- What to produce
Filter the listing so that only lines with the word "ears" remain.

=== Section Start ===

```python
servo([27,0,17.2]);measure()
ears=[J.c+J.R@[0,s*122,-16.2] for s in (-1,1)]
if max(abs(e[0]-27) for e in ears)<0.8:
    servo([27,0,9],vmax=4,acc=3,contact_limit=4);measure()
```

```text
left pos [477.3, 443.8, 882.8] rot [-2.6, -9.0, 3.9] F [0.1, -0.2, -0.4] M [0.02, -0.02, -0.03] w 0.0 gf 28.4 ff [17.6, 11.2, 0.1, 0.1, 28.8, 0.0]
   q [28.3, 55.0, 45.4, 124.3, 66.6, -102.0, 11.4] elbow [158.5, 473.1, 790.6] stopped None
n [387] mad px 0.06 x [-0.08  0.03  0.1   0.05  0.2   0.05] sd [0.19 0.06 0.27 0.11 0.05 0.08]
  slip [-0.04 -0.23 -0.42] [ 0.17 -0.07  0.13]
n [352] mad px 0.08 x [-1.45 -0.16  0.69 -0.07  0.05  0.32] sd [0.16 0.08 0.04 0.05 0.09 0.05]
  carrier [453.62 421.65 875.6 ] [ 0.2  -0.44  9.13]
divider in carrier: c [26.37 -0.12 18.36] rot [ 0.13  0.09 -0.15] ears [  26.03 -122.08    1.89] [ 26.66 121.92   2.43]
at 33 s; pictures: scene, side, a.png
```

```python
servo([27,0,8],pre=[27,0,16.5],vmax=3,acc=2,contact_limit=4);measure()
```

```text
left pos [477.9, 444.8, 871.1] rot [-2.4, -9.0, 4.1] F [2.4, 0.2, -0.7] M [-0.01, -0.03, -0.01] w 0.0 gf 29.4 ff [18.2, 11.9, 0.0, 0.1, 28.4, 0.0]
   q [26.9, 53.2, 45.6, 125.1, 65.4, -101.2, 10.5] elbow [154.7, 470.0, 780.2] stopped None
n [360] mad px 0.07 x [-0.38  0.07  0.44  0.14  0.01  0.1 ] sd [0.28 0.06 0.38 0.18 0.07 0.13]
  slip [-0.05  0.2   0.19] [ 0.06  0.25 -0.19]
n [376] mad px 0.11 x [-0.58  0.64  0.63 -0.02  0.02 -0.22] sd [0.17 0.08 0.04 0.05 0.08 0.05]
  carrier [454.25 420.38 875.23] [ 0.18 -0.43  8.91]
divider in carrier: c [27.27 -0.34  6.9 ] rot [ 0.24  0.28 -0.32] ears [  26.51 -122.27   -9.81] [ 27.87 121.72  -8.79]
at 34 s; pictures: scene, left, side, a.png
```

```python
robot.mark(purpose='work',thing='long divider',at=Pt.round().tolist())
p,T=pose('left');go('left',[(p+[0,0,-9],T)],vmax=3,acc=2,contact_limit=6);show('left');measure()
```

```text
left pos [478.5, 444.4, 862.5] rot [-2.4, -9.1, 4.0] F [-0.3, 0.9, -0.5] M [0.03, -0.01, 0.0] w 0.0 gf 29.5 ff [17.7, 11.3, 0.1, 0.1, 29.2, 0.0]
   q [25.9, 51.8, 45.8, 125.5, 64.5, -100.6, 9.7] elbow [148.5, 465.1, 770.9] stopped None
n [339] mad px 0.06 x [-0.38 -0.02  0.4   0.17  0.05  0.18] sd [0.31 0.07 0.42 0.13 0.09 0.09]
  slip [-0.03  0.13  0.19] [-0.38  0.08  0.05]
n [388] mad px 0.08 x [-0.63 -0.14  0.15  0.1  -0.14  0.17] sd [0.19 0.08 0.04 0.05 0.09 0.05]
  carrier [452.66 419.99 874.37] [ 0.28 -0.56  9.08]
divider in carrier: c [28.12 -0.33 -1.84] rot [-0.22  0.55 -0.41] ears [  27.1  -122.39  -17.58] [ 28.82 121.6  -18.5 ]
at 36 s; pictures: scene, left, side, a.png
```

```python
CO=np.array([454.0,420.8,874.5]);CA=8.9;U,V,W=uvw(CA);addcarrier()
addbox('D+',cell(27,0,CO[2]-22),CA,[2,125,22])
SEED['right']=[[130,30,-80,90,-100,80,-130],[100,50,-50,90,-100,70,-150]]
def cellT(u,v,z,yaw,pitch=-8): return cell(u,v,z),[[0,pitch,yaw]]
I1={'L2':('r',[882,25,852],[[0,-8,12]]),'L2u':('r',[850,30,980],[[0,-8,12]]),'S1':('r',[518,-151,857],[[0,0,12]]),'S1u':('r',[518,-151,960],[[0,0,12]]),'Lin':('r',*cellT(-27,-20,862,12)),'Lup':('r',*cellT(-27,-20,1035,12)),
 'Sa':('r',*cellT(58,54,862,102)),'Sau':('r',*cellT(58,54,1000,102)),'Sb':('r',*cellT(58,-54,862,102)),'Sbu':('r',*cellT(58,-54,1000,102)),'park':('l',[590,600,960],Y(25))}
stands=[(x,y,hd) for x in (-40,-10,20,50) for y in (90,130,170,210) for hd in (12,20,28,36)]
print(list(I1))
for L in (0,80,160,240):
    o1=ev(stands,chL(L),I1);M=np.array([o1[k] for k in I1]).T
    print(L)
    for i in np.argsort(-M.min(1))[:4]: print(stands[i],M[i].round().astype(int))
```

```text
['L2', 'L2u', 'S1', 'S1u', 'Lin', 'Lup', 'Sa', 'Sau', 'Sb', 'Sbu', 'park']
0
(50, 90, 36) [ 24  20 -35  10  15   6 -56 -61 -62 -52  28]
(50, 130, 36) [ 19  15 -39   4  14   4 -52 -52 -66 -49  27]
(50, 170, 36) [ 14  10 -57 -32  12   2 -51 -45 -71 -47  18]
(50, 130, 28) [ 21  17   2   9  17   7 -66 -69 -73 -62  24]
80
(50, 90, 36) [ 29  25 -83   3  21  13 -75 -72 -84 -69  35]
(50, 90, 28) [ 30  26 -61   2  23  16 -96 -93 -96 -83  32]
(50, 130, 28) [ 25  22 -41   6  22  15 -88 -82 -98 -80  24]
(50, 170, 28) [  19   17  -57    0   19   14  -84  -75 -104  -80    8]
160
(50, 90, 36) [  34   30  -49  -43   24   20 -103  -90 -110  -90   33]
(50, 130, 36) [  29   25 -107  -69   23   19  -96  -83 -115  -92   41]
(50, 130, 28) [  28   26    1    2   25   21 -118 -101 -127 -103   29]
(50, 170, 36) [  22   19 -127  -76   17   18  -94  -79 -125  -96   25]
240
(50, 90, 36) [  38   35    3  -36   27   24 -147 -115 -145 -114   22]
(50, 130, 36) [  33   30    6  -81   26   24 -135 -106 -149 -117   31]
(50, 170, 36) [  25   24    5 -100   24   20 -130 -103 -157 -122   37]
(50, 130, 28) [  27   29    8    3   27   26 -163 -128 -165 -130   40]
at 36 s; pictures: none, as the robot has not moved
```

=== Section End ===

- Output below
ears=[J.c+J.R@[0,s*122,-16.2] for s in (-1,1)]
if max(abs(e[0]-27) for e in ears)<0.8:
divider in carrier: c [26.37 -0.12 18.36] rot [ 0.13  0.09 -0.15] ears [  26.03 -122.08    1.89] [ 26.66 121.92   2.43]
divider in carrier: c [27.27 -0.34  6.9 ] rot [ 0.24  0.28 -0.32] ears [  26.51 -122.27   -9.81] [ 27.87 121.72  -8.79]
divider in carrier: c [28.12 -0.33 -1.84] rot [-0.22  0.55 -0.41] ears [  27.1  -122.39  -17.58] [ 28.82 121.6  -18.5 ]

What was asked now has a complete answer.